Justice is essential for a society marked by civil war, a new documentary produced by Nicolás Braguinsky Cascini and the organisations Civitas Maxima and Global Justice and Research Project, aims to show. ‘Beyond Impunity’ deals with war trauma in Liberia and the need for criminal prosecution.
Between 1989 and 2003, two civil wars devastated the West African country of Liberia. During those wars, 200,000 people were killed and over 1.2 million displaced. Around 21,000 minors were recruited as child soldiers and countless people, especially women, were sexually abused.
The war has left deep scars among the civilian population.
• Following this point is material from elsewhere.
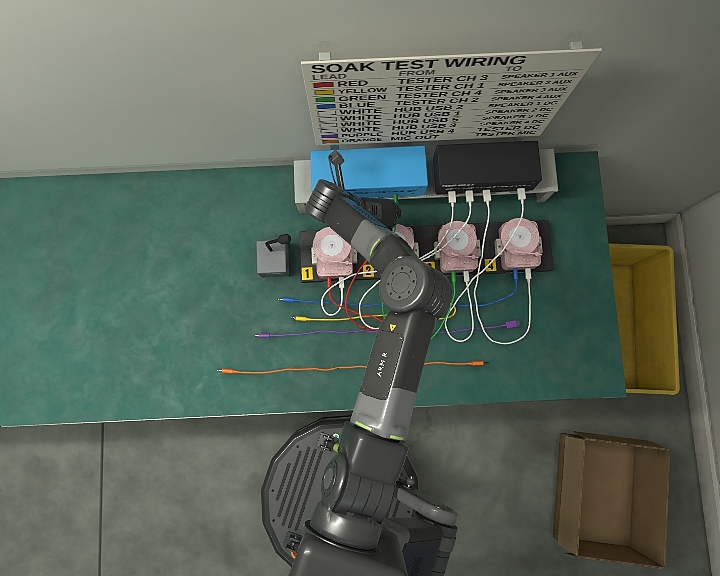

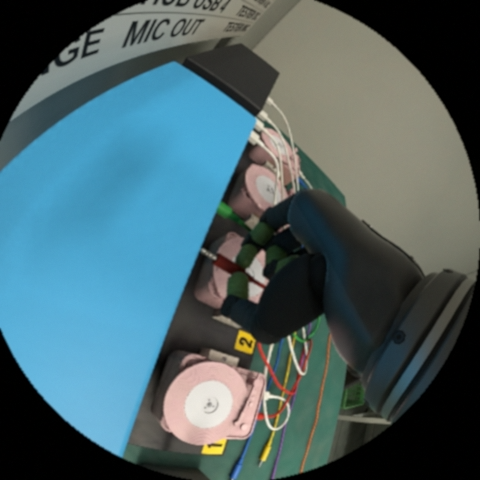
Not only does the trauma and loss of beloved ones remain, but many of the former rebel leaders still occupy high positions in the Liberian state administration.
The documentary Beyond Impunity, shown at the FIFDH Film Festival last week, depicts an outreach project carried out by two NGOs, the Geneva-based Civitas Maxima and the Monrovia-based Global Justice and Research Project (GJRP), created to help war-affected communities come to terms with their trauma through dialogue.
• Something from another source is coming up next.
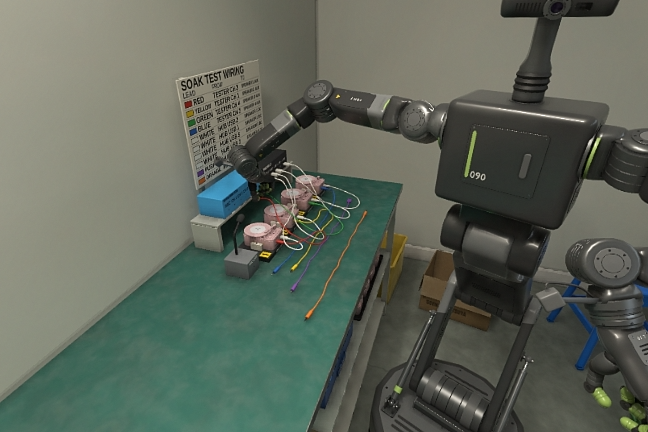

In 2019, the two organisations teamed up with FLOMO, a Liberian theatre group, to inform local communities about the trial of “Jungle Jabbah”, the former Liberian warlord sentenced in 2018 in the US for lying about his role in Liberia’s civil war and the horrendous crimes he committed.
Through the lens of film director Nicolás Braguinsky Cascini, the documentary follows the theatre group on the road as it travels more than 1000 kilometres across Liberia.
In marketplaces and in front of town halls of twenty different communities, the actors engage the audience through a fictional play about a young girl, Musu, and her little brother Varney, both born after the end of the civil wars, who attentively follow the trial of ‘Jungle Jabbah’ in the US.
One actor plays the ‘Boogeyman’: a creepy-looking creature that frightens the audience and personifies the rebel leaders and the war. Whilst performing, the actors invite the audience to share their opinions and talk about their own experiences of the war. Some people step forward. They vocalise their still existing fears to speak up and call for the creation of a Court of Justice in Liberia. Despite the gravity of the subject, the atmosphere is serene, people are singing and dancing.
Who was ‘Jungle Jabbah’? Mohammed Jabbahteh, known as “Jungle Jabbah”, was the former commander of the Liberian rebel group ULIMO (United Liberation Movement of Liberia for Democracy) who moved to the US after the hostilities ended and lived in Pennsylvania for more than 20 years.
Through the work of Civitas Maxima and GJRP, he was indicted in the US for immigration fraud related to his role in the civil conflict together with former spokesman and minister of defense of the Liberian government, Thomas Woewiyu.
It was also the first time that witnesses had testified in a court of law about the atrocities committed during the civil wars. Their testimonies were pivotal in bringing both men to justice. Woewiyu was convicted, but he died of Covid-19 in 2020. “Jungle Jabbah” was sentenced to thirty years in prison in September 2020.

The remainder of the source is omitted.